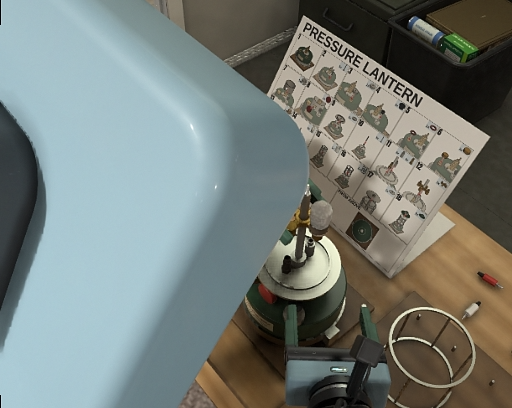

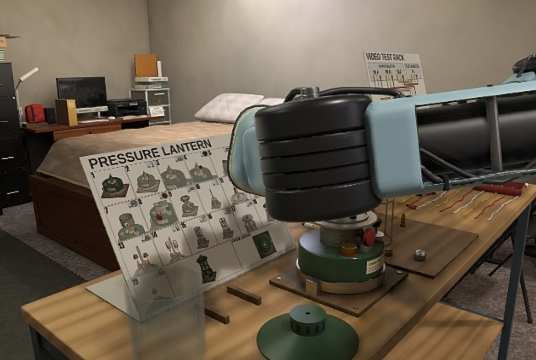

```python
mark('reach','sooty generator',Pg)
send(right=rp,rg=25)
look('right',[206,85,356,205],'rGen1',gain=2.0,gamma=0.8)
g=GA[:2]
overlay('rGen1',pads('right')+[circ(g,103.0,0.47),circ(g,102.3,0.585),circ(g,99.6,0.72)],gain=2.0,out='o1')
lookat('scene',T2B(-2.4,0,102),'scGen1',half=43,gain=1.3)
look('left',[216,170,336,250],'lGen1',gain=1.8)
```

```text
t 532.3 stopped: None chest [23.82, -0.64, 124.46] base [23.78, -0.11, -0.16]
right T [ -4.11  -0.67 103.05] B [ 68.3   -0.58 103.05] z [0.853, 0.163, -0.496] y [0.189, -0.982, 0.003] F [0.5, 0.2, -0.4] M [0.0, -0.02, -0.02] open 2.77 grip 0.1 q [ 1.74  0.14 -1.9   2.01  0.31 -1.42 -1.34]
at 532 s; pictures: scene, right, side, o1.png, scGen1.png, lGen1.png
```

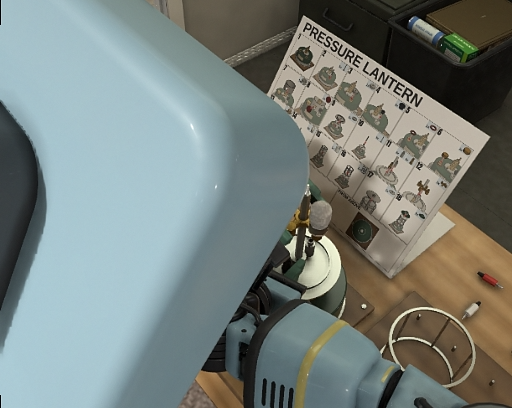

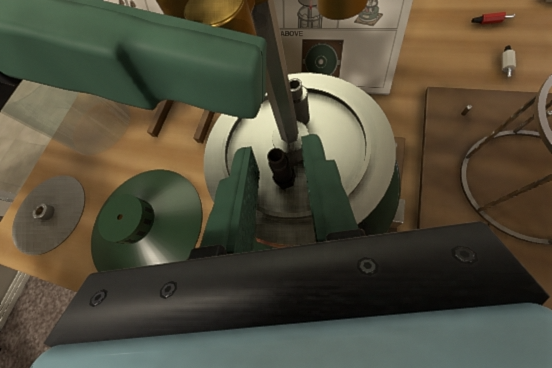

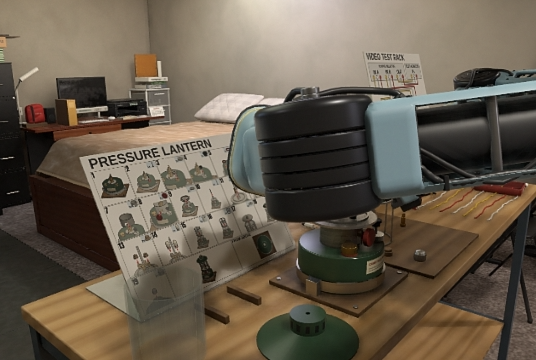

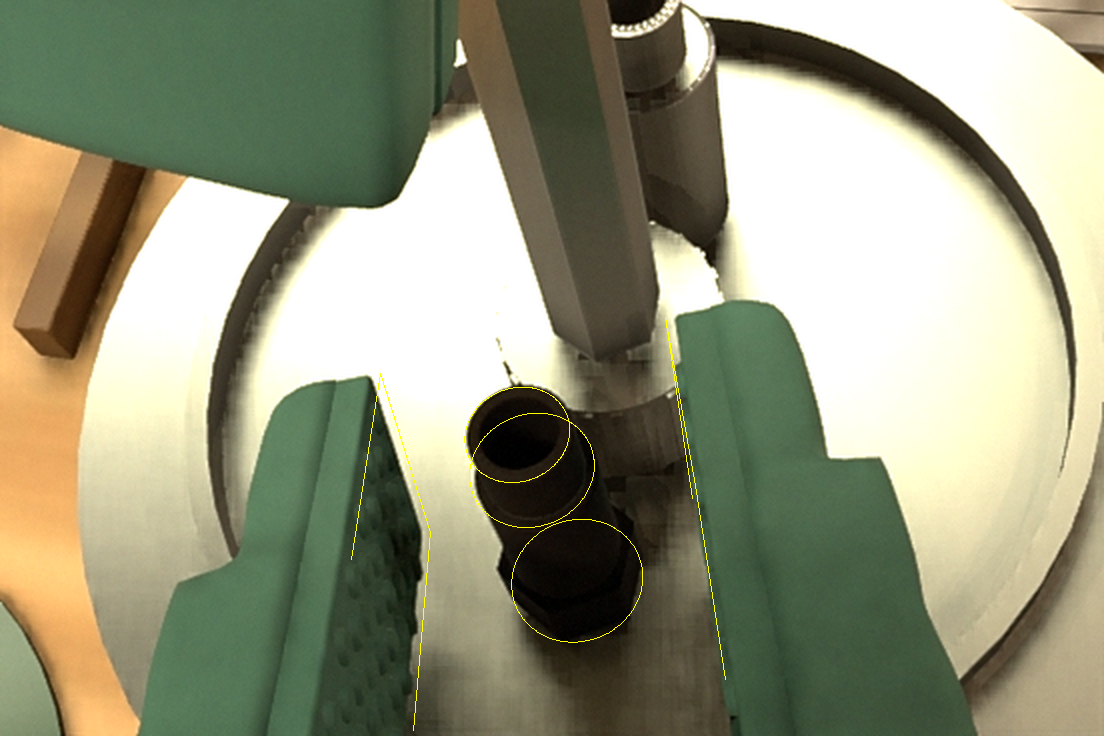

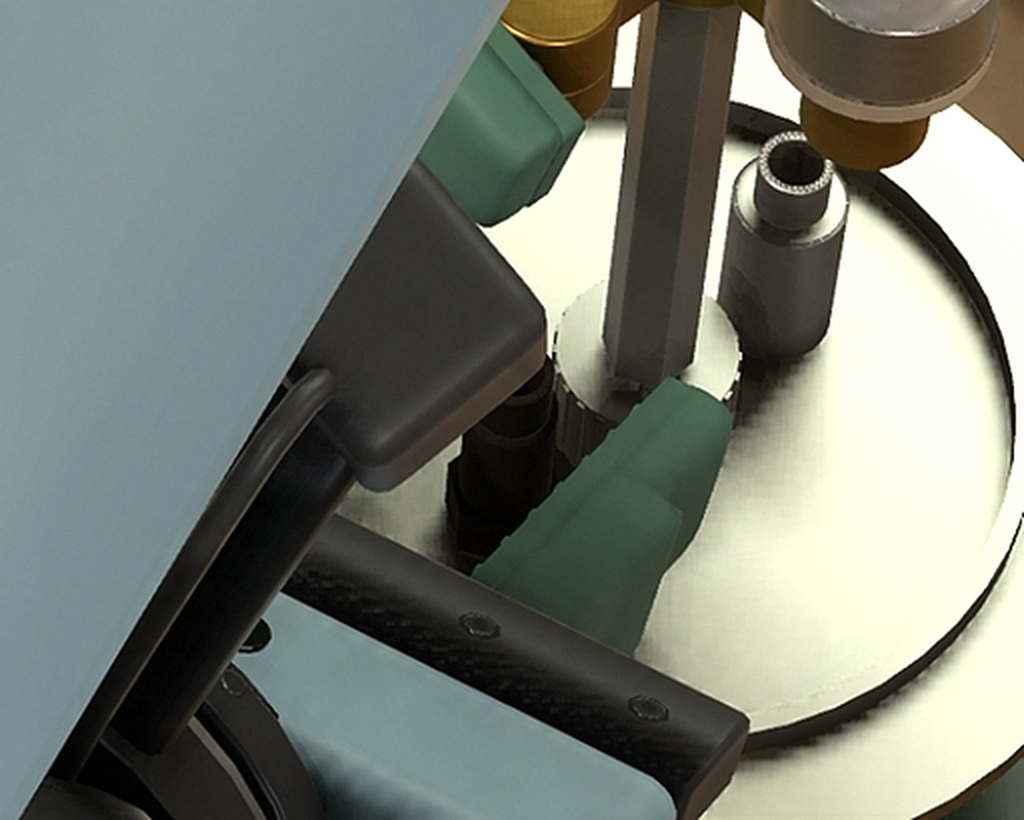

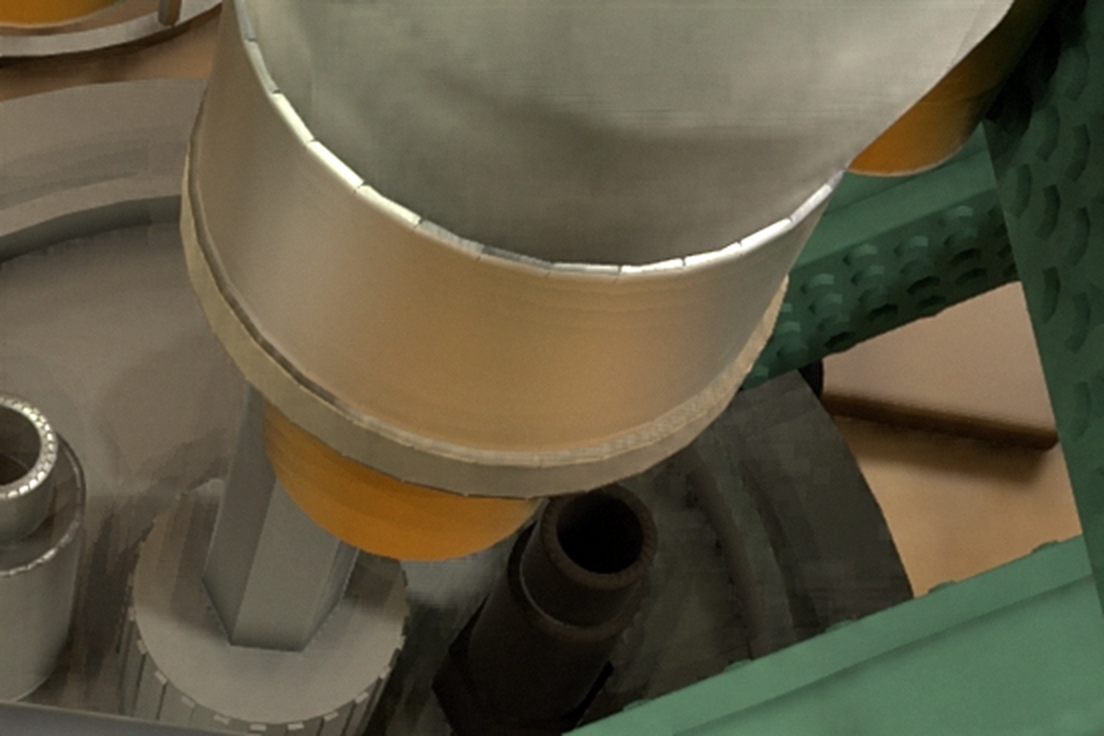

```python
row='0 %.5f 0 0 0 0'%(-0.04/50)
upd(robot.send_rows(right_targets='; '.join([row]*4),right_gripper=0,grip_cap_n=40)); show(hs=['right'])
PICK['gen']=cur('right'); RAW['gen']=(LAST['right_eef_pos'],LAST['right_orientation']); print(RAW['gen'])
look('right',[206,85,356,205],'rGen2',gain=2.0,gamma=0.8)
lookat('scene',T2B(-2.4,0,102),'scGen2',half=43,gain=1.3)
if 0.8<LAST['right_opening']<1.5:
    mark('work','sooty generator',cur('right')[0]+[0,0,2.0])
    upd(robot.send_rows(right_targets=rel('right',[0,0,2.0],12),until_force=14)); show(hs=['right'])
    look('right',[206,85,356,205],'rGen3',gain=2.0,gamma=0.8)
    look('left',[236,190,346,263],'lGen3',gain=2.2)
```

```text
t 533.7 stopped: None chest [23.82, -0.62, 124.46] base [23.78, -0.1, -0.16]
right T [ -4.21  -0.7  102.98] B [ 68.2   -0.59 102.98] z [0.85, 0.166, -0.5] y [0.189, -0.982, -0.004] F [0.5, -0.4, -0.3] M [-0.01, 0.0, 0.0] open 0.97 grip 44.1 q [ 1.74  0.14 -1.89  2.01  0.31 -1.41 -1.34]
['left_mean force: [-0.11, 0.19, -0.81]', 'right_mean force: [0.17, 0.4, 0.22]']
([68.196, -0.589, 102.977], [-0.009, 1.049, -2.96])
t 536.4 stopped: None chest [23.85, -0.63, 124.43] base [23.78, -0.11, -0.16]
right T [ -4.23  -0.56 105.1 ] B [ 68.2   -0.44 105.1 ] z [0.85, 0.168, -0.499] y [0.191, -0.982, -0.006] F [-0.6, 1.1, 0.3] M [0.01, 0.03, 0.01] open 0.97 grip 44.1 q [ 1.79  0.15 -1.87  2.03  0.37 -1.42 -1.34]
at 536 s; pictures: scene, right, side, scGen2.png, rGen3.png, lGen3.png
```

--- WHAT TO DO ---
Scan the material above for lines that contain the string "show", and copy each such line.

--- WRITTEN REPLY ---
upd(robot.send_rows(right_targets='; '.join([row]*4),right_gripper=0,grip_cap_n=40)); show(hs=['right'])
    upd(robot.send_rows(right_targets=rel('right',[0,0,2.0],12),until_force=14)); show(hs=['right'])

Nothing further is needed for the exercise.